Un suscriptor y amigo de México nos envía esta homilía del jesuita mexicano Pedro Reyes con esta nota: “me ha gustado porque permite leer los textos sin el pesimismo antropológico agustiniano tan afín a Ratzinger”. IV.
6º domingo del tiempo ordinario
Jeremías 17, 5-8; Salmo 1; 1Corintios 15, 12.16-20; Lucas 6, 17.20-26
“Maldito el hombre que confía en el hombre”, esta maldición con que inicia este fragmento de la profecía de Jeremías que escuchamos hoy, parece disonar cuando nos ponemos delante de un Dios que puso sus promesas en un hombre como Abraham, y una mujer como Sara, o delante de Jesús que tanto confió en nuestra humanidad, que no sólo se hizo uno de nosotros, de nuestra misma comunidad, sino también en ella uno de los pobres, de los que tenían que buscarse el pan de cada día con el trabajo de sus manos y la solidaridad de los demás. ¿Cómo podemos entonces pensar estas palabras del profeta, sin negar nuestra experiencia del Dios de Jesús?

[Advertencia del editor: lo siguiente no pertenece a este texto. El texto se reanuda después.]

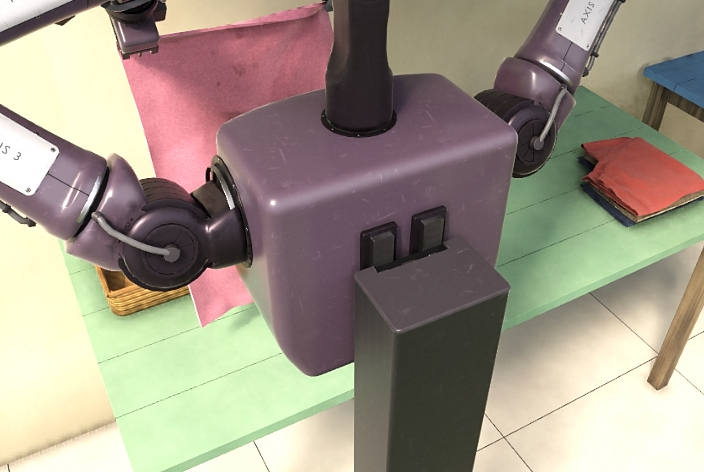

Vista así, la maldición nos invita entonces a discernir entre dos modos de confianza: hay una confianza que se pone en el hombre como solitario, desligado de todas las demás personas, de Dios y de todas las criaturas. Es el hombre que confía solamente en su fuerza y mira receloso a su alrededor, buscando en los otros una amenaza a sus posesiones, a su propia manera de vivir, a su risa, a su seguridad y a su paz. Un hombre así, como Jesús pone en claro cuando se lamenta de los ricos y los ahora ríen y son alabados, está condenado, pues siempre llega el momento en que las fuerzas ya no dan para conseguir todo lo que se desea, en que no se pueden controlar todas las circunstancias de la vida para mantenernos siempre riendo y en que los momentos en que sale a la luz nuestra debilidad, se llevan con ellos todas las alabanzas y la admiración que en otros tiempos le pudieron tener. ¡Ay de aquel hombre o aquella mujer que viven en esa confianza, pues no durará y se encontrarán profundamente desesperados cuando lleguen los tiempos de reconocer con humildad que son de la misma tierra que todos los demás!

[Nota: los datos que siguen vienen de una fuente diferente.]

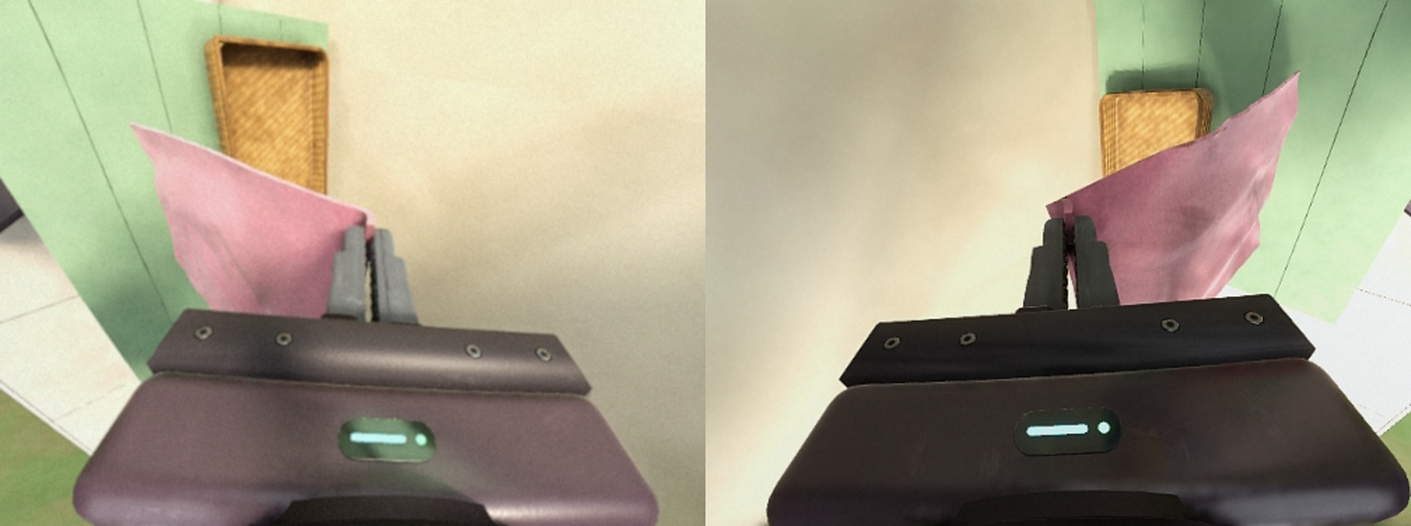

En cambio, hay otro modo de confianza en nuestra humanidad. Es una que no mira primero por calcular las propias fuerzas, para asegurar las propias risas, la alabanza ajena, el prestigio o la seguridad. Por el contrario, es una confianza que empieza mirando a los ojos del Padre, que confía en nosotros para que, con y como el Hijo, podamos trabajar por el alivio de toda hambre, el consuelo de toda lágrima y hacer brillar en la pobreza, la dicha de construir juntos un solo Reino, una sola comunidad. Es esa confianza que no pone la mirada solo en lo de hoy, ni proyecta el futuro como un destino solo individual o de los míos; se pone en un horizonte de un futuro que sí podamos vivir juntos y donde cada hoy es una oportunidad para entregarnos en el camino iniciado por otras y otros, donde todas y todos ellos caminan delante de nosotros junto con el Resucitado, para decirnos que es posible buscar lo que hoy nos parece imposible: el Reino del Padre, el Reino de hermanos y hermanas, el Reino de Dios.
Es a esa mirada resucitada a la que nos invita la profecía y el Evangelio hoy. Es esa mirada la que Pablo atestigua como herencia de todas las personas que compartimos la fe en Jesús. Es esa mirada resucitada la que nos abre la posibilidad de convertir nuestros desiertos en lugares de buenas corrientes, buenos árboles y buenos frutos, donde nuestros trabajos no quedan sin salario, nuestros esfuerzos no se desperdician sin recompensa, donde todo lo que pudimos hacer en bien de los hermanos y hermanas se convierte en semilla para lo que ya está creciendo: una comunidad donde la dicha sea la herencia de los pobres, seamos nosotros si nos llega la desgracia o los otros que encontramos a nuestro lado, porque no hay hermano ni hermana que vaya a abandonarlos a la vera del camino.